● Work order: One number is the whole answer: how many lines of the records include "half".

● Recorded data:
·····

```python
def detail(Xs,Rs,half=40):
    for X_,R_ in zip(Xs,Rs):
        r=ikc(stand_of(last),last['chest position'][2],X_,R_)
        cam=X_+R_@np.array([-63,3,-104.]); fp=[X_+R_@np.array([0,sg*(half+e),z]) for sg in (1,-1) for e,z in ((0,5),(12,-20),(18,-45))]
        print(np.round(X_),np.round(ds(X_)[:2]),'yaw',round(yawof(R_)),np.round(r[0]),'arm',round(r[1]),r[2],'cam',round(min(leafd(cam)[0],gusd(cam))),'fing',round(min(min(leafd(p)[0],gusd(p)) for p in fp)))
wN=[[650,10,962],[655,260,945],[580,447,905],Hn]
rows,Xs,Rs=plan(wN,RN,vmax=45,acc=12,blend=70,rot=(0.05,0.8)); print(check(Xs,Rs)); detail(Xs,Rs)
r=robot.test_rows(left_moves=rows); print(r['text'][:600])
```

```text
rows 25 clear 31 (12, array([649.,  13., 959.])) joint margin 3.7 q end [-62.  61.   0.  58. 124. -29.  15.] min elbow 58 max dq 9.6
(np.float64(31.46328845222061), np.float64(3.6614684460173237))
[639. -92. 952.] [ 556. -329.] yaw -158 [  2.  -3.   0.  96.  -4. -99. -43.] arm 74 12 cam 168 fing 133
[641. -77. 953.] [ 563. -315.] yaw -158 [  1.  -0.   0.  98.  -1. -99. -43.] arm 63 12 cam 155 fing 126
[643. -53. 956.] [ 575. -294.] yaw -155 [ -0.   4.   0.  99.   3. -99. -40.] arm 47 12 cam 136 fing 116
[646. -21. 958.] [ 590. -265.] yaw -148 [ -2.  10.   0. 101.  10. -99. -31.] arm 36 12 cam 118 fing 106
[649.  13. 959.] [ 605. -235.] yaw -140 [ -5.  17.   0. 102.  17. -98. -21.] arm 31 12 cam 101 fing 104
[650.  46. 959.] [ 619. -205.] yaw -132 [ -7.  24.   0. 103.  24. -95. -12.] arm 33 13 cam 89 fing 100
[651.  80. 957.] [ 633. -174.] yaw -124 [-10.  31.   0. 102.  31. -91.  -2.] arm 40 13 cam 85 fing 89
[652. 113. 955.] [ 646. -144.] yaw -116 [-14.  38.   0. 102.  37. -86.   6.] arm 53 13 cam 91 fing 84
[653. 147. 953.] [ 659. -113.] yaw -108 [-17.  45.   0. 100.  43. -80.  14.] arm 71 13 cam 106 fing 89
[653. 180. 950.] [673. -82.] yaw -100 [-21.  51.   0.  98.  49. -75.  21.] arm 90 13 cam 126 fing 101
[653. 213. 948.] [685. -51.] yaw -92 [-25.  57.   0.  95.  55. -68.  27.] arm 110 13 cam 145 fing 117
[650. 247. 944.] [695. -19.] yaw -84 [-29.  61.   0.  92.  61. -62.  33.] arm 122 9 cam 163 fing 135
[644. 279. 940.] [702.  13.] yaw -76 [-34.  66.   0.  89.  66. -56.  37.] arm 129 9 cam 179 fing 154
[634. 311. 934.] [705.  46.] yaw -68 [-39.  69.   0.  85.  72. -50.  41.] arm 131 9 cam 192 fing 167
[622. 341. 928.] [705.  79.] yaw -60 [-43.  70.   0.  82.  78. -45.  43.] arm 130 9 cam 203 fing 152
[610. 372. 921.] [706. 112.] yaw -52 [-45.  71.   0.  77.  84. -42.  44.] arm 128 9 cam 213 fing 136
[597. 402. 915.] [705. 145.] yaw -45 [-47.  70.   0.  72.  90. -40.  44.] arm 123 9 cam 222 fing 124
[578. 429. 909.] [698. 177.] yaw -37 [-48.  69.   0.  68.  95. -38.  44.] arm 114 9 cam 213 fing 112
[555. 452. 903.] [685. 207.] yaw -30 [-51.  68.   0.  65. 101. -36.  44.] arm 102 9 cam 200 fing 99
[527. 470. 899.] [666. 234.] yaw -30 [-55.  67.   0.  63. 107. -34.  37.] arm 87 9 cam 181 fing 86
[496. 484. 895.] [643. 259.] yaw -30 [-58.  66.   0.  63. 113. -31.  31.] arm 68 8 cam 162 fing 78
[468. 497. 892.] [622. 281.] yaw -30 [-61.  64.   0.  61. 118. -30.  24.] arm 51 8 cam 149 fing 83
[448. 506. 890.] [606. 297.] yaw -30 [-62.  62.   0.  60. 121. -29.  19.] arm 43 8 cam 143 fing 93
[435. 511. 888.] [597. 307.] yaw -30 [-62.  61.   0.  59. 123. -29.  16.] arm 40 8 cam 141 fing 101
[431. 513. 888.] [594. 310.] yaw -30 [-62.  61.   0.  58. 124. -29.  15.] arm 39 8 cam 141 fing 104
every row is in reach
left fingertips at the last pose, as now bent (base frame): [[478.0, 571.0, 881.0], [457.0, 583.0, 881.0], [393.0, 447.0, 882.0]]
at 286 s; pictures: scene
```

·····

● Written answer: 2